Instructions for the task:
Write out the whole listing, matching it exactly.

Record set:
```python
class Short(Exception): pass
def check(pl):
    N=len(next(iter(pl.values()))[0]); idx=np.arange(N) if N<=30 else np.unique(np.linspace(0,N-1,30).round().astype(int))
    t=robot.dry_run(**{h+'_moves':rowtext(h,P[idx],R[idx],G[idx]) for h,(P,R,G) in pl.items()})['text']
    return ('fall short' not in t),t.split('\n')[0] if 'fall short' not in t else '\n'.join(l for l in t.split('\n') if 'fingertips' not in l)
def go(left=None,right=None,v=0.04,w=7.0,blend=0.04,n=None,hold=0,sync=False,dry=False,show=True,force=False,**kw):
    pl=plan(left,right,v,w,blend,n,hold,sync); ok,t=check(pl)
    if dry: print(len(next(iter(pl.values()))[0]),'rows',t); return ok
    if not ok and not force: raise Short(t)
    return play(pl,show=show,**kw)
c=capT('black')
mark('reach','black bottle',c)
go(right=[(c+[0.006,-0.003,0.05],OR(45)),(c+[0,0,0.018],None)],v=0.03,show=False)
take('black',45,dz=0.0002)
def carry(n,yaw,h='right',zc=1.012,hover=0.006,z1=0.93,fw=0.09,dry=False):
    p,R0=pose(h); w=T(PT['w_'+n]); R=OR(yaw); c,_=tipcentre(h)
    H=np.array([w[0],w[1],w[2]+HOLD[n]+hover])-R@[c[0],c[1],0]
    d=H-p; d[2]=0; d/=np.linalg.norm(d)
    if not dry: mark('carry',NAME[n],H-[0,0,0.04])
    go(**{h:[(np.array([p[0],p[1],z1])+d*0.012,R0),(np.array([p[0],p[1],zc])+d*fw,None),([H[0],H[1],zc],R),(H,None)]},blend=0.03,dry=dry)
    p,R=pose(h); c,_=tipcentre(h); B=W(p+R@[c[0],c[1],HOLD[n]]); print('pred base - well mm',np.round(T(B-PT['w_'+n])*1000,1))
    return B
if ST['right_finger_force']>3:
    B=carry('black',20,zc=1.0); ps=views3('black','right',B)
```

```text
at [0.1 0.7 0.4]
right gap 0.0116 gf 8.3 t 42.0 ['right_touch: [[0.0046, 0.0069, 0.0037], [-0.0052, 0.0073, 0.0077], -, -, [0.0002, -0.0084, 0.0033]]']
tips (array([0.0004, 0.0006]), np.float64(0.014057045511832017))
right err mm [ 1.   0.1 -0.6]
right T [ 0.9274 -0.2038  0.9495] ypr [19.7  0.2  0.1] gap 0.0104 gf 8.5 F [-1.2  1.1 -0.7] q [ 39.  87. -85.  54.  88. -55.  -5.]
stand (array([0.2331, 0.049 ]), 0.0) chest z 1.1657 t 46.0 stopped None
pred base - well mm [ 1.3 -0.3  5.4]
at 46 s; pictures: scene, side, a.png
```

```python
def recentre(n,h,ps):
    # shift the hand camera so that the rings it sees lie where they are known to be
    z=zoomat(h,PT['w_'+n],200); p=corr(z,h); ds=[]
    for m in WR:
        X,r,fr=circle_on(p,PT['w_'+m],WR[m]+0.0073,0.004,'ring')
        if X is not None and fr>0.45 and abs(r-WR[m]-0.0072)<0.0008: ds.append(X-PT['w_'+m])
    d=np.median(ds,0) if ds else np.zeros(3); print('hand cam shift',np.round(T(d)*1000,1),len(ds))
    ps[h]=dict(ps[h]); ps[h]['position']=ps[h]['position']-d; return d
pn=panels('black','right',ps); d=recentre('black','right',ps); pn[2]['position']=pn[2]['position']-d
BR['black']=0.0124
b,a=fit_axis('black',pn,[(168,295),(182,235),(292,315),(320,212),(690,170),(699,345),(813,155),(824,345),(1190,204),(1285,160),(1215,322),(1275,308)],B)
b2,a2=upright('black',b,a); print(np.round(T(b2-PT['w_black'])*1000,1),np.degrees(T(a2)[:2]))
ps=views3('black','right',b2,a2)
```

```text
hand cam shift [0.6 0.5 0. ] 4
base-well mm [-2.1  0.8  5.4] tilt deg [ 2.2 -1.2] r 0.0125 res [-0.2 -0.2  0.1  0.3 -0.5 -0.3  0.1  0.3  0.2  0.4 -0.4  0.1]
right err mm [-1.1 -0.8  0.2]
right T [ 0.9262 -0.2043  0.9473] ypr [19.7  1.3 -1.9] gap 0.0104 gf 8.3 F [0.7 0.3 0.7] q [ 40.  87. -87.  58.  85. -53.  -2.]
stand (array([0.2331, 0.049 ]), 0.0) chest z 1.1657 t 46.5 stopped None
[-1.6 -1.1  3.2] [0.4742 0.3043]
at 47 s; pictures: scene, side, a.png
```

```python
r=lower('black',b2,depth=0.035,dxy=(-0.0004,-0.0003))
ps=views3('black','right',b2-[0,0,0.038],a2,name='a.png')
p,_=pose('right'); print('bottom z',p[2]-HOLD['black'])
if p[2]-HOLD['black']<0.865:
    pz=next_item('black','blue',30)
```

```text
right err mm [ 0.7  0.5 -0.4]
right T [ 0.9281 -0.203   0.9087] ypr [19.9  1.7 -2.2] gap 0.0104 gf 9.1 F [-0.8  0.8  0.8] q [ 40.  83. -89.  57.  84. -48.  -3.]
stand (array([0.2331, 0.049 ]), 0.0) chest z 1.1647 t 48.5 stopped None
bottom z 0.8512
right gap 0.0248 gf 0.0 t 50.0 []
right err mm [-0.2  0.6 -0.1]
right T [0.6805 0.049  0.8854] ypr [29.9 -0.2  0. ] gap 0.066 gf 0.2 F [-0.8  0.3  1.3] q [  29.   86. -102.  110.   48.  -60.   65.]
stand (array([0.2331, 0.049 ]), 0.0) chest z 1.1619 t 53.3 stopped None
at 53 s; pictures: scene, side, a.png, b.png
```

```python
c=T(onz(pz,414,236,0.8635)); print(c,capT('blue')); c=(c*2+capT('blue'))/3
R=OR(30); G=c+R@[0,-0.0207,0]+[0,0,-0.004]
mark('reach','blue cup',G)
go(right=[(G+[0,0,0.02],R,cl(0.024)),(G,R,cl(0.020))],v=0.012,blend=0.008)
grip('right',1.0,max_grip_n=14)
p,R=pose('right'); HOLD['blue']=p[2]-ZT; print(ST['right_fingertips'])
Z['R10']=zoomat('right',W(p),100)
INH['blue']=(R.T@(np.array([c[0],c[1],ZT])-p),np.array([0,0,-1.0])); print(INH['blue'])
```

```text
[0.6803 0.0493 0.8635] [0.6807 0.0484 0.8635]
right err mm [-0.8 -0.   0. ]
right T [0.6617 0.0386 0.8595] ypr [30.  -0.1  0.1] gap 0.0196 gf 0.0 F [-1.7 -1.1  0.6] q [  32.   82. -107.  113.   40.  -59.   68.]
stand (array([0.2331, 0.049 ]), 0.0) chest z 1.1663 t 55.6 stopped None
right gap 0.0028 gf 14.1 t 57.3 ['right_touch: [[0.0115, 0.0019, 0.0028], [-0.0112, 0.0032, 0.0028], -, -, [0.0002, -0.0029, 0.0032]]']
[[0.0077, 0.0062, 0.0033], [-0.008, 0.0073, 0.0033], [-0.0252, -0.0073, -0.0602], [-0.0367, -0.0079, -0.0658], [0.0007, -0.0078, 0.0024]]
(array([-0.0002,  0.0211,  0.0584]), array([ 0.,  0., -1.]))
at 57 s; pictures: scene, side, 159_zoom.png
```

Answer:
```python
class Short(Exception): pass
def check(pl):
    N=len(next(iter(pl.values()))[0]); idx=np.arange(N) if N<=30 else np.unique(np.linspace(0,N-1,30).round().astype(int))
    t=robot.dry_run(**{h+'_moves':rowtext(h,P[idx],R[idx],G[idx]) for h,(P,R,G) in pl.items()})['text']
    return ('fall short' not in t),t.split('\n')[0] if 'fall short' not in t else '\n'.join(l for l in t.split('\n') if 'fingertips' not in l)
def go(left=None,right=None,v=0.04,w=7.0,blend=0.04,n=None,hold=0,sync=False,dry=False,show=True,force=False,**kw):
    pl=plan(left,right,v,w,blend,n,hold,sync); ok,t=check(pl)
    if dry: print(len(next(iter(pl.values()))[0]),'rows',t); return ok
    if not ok and not force: raise Short(t)
    return play(pl,show=show,**kw)
c=capT('black')
mark('reach','black bottle',c)
go(right=[(c+[0.006,-0.003,0.05],OR(45)),(c+[0,0,0.018],None)],v=0.03,show=False)
take('black',45,dz=0.0002)
def carry(n,yaw,h='right',zc=1.012,hover=0.006,z1=0.93,fw=0.09,dry=False):
    p,R0=pose(h); w=T(PT['w_'+n]); R=OR(yaw); c,_=tipcentre(h)
    H=np.array([w[0],w[1],w[2]+HOLD[n]+hover])-R@[c[0],c[1],0]
    d=H-p; d[2]=0; d/=np.linalg.norm(d)
    if not dry: mark('carry',NAME[n],H-[0,0,0.04])
    go(**{h:[(np.array([p[0],p[1],z1])+d*0.012,R0),(np.array([p[0],p[1],zc])+d*fw,None),([H[0],H[1],zc],R),(H,None)]},blend=0.03,dry=dry)
    p,R=pose(h); c,_=tipcentre(h); B=W(p+R@[c[0],c[1],HOLD[n]]); print('pred base - well mm',np.round(T(B-PT['w_'+n])*1000,1))
    return B
if ST['right_finger_force']>3:
    B=carry('black',20,zc=1.0); ps=views3('black','right',B)
```

```text
at [0.1 0.7 0.4]
right gap 0.0116 gf 8.3 t 42.0 ['right_touch: [[0.0046, 0.0069, 0.0037], [-0.0052, 0.0073, 0.0077], -, -, [0.0002, -0.0084, 0.0033]]']
tips (array([0.0004, 0.0006]), np.float64(0.014057045511832017))
right err mm [ 1.   0.1 -0.6]
right T [ 0.9274 -0.2038  0.9495] ypr [19.7  0.2  0.1] gap 0.0104 gf 8.5 F [-1.2  1.1 -0.7] q [ 39.  87. -85.  54.  88. -55.  -5.]
stand (array([0.2331, 0.049 ]), 0.0) chest z 1.1657 t 46.0 stopped None
pred base - well mm [ 1.3 -0.3  5.4]
at 46 s; pictures: scene, side, a.png
```

```python
def recentre(n,h,ps):
    # shift the hand camera so that the rings it sees lie where they are known to be
    z=zoomat(h,PT['w_'+n],200); p=corr(z,h); ds=[]
    for m in WR:
        X,r,fr=circle_on(p,PT['w_'+m],WR[m]+0.0073,0.004,'ring')
        if X is not None and fr>0.45 and abs(r-WR[m]-0.0072)<0.0008: ds.append(X-PT['w_'+m])
    d=np.median(ds,0) if ds else np.zeros(3); print('hand cam shift',np.round(T(d)*1000,1),len(ds))
    ps[h]=dict(ps[h]); ps[h]['position']=ps[h]['position']-d; return d
pn=panels('black','right',ps); d=recentre('black','right',ps); pn[2]['position']=pn[2]['position']-d
BR['black']=0.0124
b,a=fit_axis('black',pn,[(168,295),(182,235),(292,315),(320,212),(690,170),(699,345),(813,155),(824,345),(1190,204),(1285,160),(1215,322),(1275,308)],B)
b2,a2=upright('black',b,a); print(np.round(T(b2-PT['w_black'])*1000,1),np.degrees(T(a2)[:2]))
ps=views3('black','right',b2,a2)
```

```text
hand cam shift [0.6 0.5 0. ] 4
base-well mm [-2.1  0.8  5.4] tilt deg [ 2.2 -1.2] r 0.0125 res [-0.2 -0.2  0.1  0.3 -0.5 -0.3  0.1  0.3  0.2  0.4 -0.4  0.1]
right err mm [-1.1 -0.8  0.2]
right T [ 0.9262 -0.2043  0.9473] ypr [19.7  1.3 -1.9] gap 0.0104 gf 8.3 F [0.7 0.3 0.7] q [ 40.  87. -87.  58.  85. -53.  -2.]
stand (array([0.2331, 0.049 ]), 0.0) chest z 1.1657 t 46.5 stopped None
[-1.6 -1.1  3.2] [0.4742 0.3043]
at 47 s; pictures: scene, side, a.png
```

```python
r=lower('black',b2,depth=0.035,dxy=(-0.0004,-0.0003))
ps=views3('black','right',b2-[0,0,0.038],a2,name='a.png')
p,_=pose('right'); print('bottom z',p[2]-HOLD['black'])
if p[2]-HOLD['black']<0.865:
    pz=next_item('black','blue',30)
```

```text
right err mm [ 0.7  0.5 -0.4]
right T [ 0.9281 -0.203   0.9087] ypr [19.9  1.7 -2.2] gap 0.0104 gf 9.1 F [-0.8  0.8  0.8] q [ 40.  83. -89.  57.  84. -48.  -3.]
stand (array([0.2331, 0.049 ]), 0.0) chest z 1.1647 t 48.5 stopped None
bottom z 0.8512
right gap 0.0248 gf 0.0 t 50.0 []
right err mm [-0.2  0.6 -0.1]
right T [0.6805 0.049  0.8854] ypr [29.9 -0.2  0. ] gap 0.066 gf 0.2 F [-0.8  0.3  1.3] q [  29.   86. -102.  110.   48.  -60.   65.]
stand (array([0.2331, 0.049 ]), 0.0) chest z 1.1619 t 53.3 stopped None
at 53 s; pictures: scene, side, a.png, b.png
```

```python
c=T(onz(pz,414,236,0.8635)); print(c,capT('blue')); c=(c*2+capT('blue'))/3
R=OR(30); G=c+R@[0,-0.0207,0]+[0,0,-0.004]
mark('reach','blue cup',G)
go(right=[(G+[0,0,0.02],R,cl(0.024)),(G,R,cl(0.020))],v=0.012,blend=0.008)
grip('right',1.0,max_grip_n=14)
p,R=pose('right'); HOLD['blue']=p[2]-ZT; print(ST['right_fingertips'])
Z['R10']=zoomat('right',W(p),100)
INH['blue']=(R.T@(np.array([c[0],c[1],ZT])-p),np.array([0,0,-1.0])); print(INH['blue'])
```

```text
[0.6803 0.0493 0.8635] [0.6807 0.0484 0.8635]
right err mm [-0.8 -0.   0. ]
right T [0.6617 0.0386 0.8595] ypr [30.  -0.1  0.1] gap 0.0196 gf 0.0 F [-1.7 -1.1  0.6] q [  32.   82. -107.  113.   40.  -59.   68.]
stand (array([0.2331, 0.049 ]), 0.0) chest z 1.1663 t 55.6 stopped None
right gap 0.0028 gf 14.1 t 57.3 ['right_touch: [[0.0115, 0.0019, 0.0028], [-0.0112, 0.0032, 0.0028], -, -, [0.0002, -0.0029, 0.0032]]']
[[0.0077, 0.0062, 0.0033], [-0.008, 0.0073, 0.0033], [-0.0252, -0.0073, -0.0602], [-0.0367, -0.0079, -0.0658], [0.0007, -0.0078, 0.0024]]
(array([-0.0002,  0.0211,  0.0584]), array([ 0.,  0., -1.]))
at 57 s; pictures: scene, side, 159_zoom.png
```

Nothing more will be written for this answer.